While listening for two days to what amounted to over 70 companies on stage - no matter whether US or overseas presenters - I was surprised to see how culturally homogenous the presentation style turned out to be.

Sure, Demo’s organizers (it seems mainly the omnipresent Chris Shipley) pre-determined the permissible presentation format.

But this doesn’t fully explain why the new software pitch of a French executive sound virtually indistinguishable from the one just delivered by his peers from the US, Italy, or India.

Clearly, everyone was free to market their innovation as they pleased. And they certainly did.

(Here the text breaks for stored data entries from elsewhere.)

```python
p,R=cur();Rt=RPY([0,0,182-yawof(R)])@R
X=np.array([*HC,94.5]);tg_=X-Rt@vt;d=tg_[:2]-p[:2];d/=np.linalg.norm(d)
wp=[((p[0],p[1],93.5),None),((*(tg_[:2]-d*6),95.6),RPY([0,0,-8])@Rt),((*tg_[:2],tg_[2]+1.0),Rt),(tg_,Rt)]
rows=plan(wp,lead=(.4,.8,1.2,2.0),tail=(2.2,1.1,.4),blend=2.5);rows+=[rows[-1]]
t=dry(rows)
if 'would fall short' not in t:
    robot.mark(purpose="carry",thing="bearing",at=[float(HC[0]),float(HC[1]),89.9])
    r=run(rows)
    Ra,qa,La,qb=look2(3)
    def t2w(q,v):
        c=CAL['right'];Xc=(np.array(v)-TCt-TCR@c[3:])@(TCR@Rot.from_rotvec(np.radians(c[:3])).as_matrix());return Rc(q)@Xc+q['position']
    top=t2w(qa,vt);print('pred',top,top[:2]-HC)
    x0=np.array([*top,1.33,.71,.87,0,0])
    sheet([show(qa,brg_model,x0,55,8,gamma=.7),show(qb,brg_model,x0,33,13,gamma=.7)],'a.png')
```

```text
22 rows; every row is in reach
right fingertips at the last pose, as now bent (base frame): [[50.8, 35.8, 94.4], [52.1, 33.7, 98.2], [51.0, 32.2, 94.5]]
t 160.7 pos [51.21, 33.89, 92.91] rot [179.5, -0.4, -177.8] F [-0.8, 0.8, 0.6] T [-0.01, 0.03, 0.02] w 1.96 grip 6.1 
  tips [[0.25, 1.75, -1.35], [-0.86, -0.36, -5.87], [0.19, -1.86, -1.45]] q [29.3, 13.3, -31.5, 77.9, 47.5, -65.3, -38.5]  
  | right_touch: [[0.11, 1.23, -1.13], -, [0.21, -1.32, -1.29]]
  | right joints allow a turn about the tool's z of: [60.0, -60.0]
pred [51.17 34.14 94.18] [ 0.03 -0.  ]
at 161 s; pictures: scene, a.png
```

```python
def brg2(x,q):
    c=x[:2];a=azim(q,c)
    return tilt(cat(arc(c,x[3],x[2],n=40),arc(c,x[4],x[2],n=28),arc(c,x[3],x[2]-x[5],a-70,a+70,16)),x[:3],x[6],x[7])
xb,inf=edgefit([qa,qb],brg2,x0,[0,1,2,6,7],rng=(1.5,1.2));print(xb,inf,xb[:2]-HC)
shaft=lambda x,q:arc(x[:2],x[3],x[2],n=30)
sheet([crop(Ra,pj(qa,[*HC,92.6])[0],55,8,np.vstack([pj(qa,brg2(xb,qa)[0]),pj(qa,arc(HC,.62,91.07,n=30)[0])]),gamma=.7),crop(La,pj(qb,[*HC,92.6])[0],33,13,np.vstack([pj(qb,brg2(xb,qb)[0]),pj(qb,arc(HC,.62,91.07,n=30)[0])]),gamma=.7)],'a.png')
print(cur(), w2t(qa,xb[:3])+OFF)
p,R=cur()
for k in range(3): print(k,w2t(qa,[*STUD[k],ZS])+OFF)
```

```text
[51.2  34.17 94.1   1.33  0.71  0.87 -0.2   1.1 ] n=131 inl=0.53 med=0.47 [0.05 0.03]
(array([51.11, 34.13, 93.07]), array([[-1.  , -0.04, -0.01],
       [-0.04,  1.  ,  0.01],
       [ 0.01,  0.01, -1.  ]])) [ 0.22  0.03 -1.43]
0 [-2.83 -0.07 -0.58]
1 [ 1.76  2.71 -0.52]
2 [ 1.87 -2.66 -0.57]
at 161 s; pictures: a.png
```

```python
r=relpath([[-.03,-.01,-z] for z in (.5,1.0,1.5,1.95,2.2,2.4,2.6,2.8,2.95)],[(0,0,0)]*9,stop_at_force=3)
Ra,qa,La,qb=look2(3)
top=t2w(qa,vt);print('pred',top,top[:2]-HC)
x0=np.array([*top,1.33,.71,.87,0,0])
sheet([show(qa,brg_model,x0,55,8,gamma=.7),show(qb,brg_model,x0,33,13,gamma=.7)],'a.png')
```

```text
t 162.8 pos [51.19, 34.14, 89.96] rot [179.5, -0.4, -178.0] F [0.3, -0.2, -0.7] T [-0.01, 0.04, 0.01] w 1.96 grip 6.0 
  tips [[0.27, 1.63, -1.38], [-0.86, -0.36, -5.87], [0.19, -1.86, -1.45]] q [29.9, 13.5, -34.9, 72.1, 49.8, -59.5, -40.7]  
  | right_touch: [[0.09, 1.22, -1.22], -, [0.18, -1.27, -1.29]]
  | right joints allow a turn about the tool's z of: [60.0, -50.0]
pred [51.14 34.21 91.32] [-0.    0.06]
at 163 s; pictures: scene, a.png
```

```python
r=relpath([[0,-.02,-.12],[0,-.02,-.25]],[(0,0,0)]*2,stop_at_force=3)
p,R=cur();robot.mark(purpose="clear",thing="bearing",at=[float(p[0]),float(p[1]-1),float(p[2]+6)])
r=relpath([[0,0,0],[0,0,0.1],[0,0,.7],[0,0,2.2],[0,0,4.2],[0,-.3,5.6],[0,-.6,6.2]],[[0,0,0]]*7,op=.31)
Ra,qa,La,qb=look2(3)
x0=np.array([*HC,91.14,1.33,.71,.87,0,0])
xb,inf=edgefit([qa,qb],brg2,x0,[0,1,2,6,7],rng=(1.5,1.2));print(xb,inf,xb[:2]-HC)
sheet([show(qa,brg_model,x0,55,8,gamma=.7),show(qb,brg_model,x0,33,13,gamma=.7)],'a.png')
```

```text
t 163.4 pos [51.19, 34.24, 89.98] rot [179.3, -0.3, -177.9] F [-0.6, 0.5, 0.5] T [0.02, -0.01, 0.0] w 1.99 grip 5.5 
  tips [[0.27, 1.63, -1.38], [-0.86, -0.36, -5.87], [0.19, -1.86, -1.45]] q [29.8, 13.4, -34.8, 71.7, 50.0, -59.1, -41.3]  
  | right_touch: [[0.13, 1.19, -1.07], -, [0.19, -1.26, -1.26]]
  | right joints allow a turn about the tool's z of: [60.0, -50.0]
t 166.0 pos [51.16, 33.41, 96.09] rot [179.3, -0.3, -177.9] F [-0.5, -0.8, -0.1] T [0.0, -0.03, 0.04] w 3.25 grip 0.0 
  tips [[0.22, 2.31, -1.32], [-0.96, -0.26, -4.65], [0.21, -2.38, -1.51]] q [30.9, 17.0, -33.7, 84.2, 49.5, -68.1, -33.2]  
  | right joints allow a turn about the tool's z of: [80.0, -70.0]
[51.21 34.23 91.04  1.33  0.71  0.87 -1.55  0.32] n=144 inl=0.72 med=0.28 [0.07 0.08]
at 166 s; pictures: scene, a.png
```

To that end, the vast majority of company presentations went something like this:

“The world of digital technology is facing a fundamental (fill-in-the-blank) problem”;
“Hello, I am the CEO of (fill-in-the-blank) company, and I can help”;
“This is how we solve the puzzle posed” (several details plus a live demo follow);
“Thank you, be sure to visit us at our booth”.

With that, overseas presentations were (luckily) surprisingly void of lengthy, Euro-style powerpoints or meticulous “every-detail-I-can-think-of” product descriptions we might expect from, let’s say, an Asian or European engineer.

But how did Demo manage to curb those cultural idiosyncrasies for the benefit of fairly digestible “plain English” start-up pitches, without so much of an attempt to structure things?

To be sure, Demo’s secret sauce is a 6-minutes-only, live on-stage presentation format. No tele-prompters, no reading off cards. Instead start-up representatives directly address a diverse audience of peers, investors, and media representatives to promote their individual wares.

Yet, despite these deliberate limitations, overseas presenters seemed amazingly “at home” and (well) prepared to equal their US counterparts on quick-and-plenty use of American-style rich adjectives and superlatives to get their points across.

As a result, the conference hall quickly filled with verbage insinuating nothing short of “bold vision”, “clear direction”, and that “unshakable sense of purpose” every start-up should have - only here at times delivered with the added sincerity of a Taiwanese, Italian, or French accent.

Begs the questions, are our overseas presenters merely mimicking their US counterparts or is there such a thing as an “American presentation style” that has become as sure an export hit as Apple, Coke, or Google?

Let’s face it, the art of marketing wasn’t invented in Zurich or Shanghai. And marketing starts and ends with words.

As it stands, Silicon Valley start-ups not only deliver tremendous innovation globally, but also the lingo that comes with it. That was new to me.